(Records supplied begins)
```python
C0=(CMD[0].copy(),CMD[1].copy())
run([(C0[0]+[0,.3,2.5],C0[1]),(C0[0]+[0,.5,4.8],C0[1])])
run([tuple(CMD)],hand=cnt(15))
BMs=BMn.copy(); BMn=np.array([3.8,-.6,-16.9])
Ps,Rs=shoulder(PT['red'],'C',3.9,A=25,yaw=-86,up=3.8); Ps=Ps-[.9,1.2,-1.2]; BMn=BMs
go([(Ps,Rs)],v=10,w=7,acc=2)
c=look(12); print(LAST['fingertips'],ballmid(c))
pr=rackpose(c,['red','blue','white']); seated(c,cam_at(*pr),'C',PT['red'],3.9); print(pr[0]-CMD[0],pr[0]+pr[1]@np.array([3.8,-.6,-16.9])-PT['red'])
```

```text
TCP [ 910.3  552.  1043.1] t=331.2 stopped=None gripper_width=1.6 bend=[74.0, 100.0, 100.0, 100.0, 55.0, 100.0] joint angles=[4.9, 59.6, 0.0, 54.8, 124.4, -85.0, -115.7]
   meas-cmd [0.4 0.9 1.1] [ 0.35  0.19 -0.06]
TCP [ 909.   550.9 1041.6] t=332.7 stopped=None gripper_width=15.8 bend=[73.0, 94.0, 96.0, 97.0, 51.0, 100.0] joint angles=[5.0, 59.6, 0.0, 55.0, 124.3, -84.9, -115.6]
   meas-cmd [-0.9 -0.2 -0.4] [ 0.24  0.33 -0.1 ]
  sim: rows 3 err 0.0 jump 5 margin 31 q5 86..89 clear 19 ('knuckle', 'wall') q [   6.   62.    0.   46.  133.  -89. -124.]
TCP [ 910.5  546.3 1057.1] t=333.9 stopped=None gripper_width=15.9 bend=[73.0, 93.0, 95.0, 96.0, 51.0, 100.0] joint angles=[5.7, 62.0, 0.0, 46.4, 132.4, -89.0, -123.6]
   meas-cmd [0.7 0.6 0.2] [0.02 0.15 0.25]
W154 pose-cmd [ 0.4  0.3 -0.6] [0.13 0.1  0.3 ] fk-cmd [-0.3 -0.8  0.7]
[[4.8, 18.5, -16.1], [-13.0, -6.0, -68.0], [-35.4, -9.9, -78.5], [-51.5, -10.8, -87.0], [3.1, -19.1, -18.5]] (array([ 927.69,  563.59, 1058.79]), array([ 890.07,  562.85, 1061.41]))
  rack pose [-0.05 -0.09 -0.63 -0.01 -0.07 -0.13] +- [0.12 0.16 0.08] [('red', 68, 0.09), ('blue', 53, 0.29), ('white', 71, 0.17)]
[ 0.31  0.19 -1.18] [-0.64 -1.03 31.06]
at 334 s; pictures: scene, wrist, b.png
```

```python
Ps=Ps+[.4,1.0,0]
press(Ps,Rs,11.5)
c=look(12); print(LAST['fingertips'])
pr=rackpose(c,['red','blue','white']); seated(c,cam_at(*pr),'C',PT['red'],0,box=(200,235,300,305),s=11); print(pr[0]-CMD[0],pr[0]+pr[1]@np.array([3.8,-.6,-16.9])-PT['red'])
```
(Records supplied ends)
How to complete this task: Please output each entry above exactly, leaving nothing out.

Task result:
```python
C0=(CMD[0].copy(),CMD[1].copy())
run([(C0[0]+[0,.3,2.5],C0[1]),(C0[0]+[0,.5,4.8],C0[1])])
run([tuple(CMD)],hand=cnt(15))
BMs=BMn.copy(); BMn=np.array([3.8,-.6,-16.9])
Ps,Rs=shoulder(PT['red'],'C',3.9,A=25,yaw=-86,up=3.8); Ps=Ps-[.9,1.2,-1.2]; BMn=BMs
go([(Ps,Rs)],v=10,w=7,acc=2)
c=look(12); print(LAST['fingertips'],ballmid(c))
pr=rackpose(c,['red','blue','white']); seated(c,cam_at(*pr),'C',PT['red'],3.9); print(pr[0]-CMD[0],pr[0]+pr[1]@np.array([3.8,-.6,-16.9])-PT['red'])
```

```text
TCP [ 910.3  552.  1043.1] t=331.2 stopped=None gripper_width=1.6 bend=[74.0, 100.0, 100.0, 100.0, 55.0, 100.0] joint angles=[4.9, 59.6, 0.0, 54.8, 124.4, -85.0, -115.7]
   meas-cmd [0.4 0.9 1.1] [ 0.35  0.19 -0.06]
TCP [ 909.   550.9 1041.6] t=332.7 stopped=None gripper_width=15.8 bend=[73.0, 94.0, 96.0, 97.0, 51.0, 100.0] joint angles=[5.0, 59.6, 0.0, 55.0, 124.3, -84.9, -115.6]
   meas-cmd [-0.9 -0.2 -0.4] [ 0.24  0.33 -0.1 ]
  sim: rows 3 err 0.0 jump 5 margin 31 q5 86..89 clear 19 ('knuckle', 'wall') q [   6.   62.    0.   46.  133.  -89. -124.]
TCP [ 910.5  546.3 1057.1] t=333.9 stopped=None gripper_width=15.9 bend=[73.0, 93.0, 95.0, 96.0, 51.0, 100.0] joint angles=[5.7, 62.0, 0.0, 46.4, 132.4, -89.0, -123.6]
   meas-cmd [0.7 0.6 0.2] [0.02 0.15 0.25]
W154 pose-cmd [ 0.4  0.3 -0.6] [0.13 0.1  0.3 ] fk-cmd [-0.3 -0.8  0.7]
[[4.8, 18.5, -16.1], [-13.0, -6.0, -68.0], [-35.4, -9.9, -78.5], [-51.5, -10.8, -87.0], [3.1, -19.1, -18.5]] (array([ 927.69,  563.59, 1058.79]), array([ 890.07,  562.85, 1061.41]))
  rack pose [-0.05 -0.09 -0.63 -0.01 -0.07 -0.13] +- [0.12 0.16 0.08] [('red', 68, 0.09), ('blue', 53, 0.29), ('white', 71, 0.17)]
[ 0.31  0.19 -1.18] [-0.64 -1.03 31.06]
at 334 s; pictures: scene, wrist, b.png
```

```python
Ps=Ps+[.4,1.0,0]
press(Ps,Rs,11.5)
c=look(12); print(LAST['fingertips'])
pr=rackpose(c,['red','blue','white']); seated(c,cam_at(*pr),'C',PT['red'],0,box=(200,235,300,305),s=11); print(pr[0]-CMD[0],pr[0]+pr[1]@np.array([3.8,-.6,-16.9])-PT['red'])
```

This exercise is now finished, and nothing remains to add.